The Path to Cloud Native

Google spent over ten years developing, applying and refining the principles of cloud native computing. A cloud-native application is:

  • Container-packaged. Applications are composed of hermetically sealed, reusable units across diverse environments;
  • Dynamically scheduled, for increased infrastructure efficiency and decreased operational overhead; and 
  • Microservices-based. Loosely coupled components significantly increase the overall agility, resilience and maintainability of applications.

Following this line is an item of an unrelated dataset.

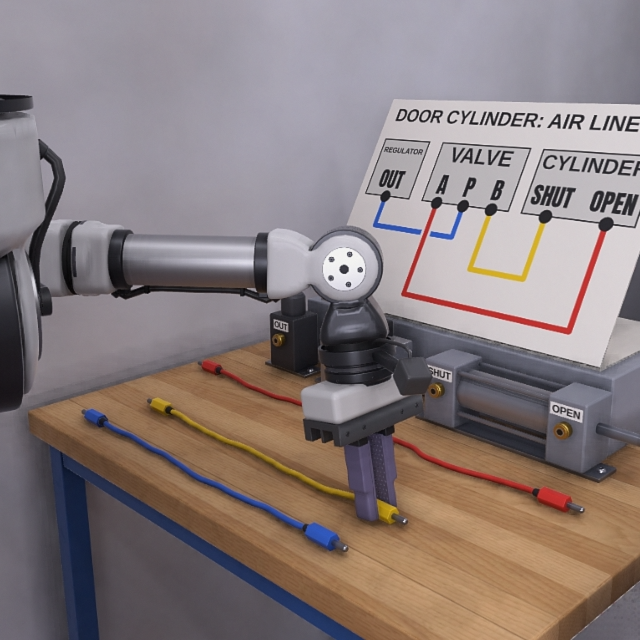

These principles have enabled us to build the largest, most efficient, most powerful cloud infrastructure in the world, which anyone can access via Google Cloud Platform. They are the same principles responsible for the recent surge in popularity of Linux containers. Two years ago, we open-sourced Kubernetes to spur adoption of containers and scalable, microservices-based applications, and the recently released Kubernetes version 1.3 introduces a number of features to bridge enterprise and cloud native workloads. We expect that adoption of cloud-native principles will drive the same benefits within the OpenStack community, as well as smoothing the path between OpenStack and the public cloud providers that embrace them.

Making OpenStack better

We hear from enterprise customers that they want to move towards cloud-native infrastructure and application patterns. Thus, it is hardly surprising that OpenStack would also move in this direction [1], with large OpenStack users such as eBay and GoDaddy adopting Kubernetes as key components of their stack. Kubernetes and cloud-native patterns will improve OpenStack lifecycle management by enabling rolling updates, versioning, and canary deployments of new components and features. In addition, OpenStack users will benefit from self-healing infrastructure, making OpenStack easier to manage and more resilient to the failure of core services and individual compute nodes. Finally, OpenStack users will realize the developer and resource efficiencies that come with a container-based infrastructure.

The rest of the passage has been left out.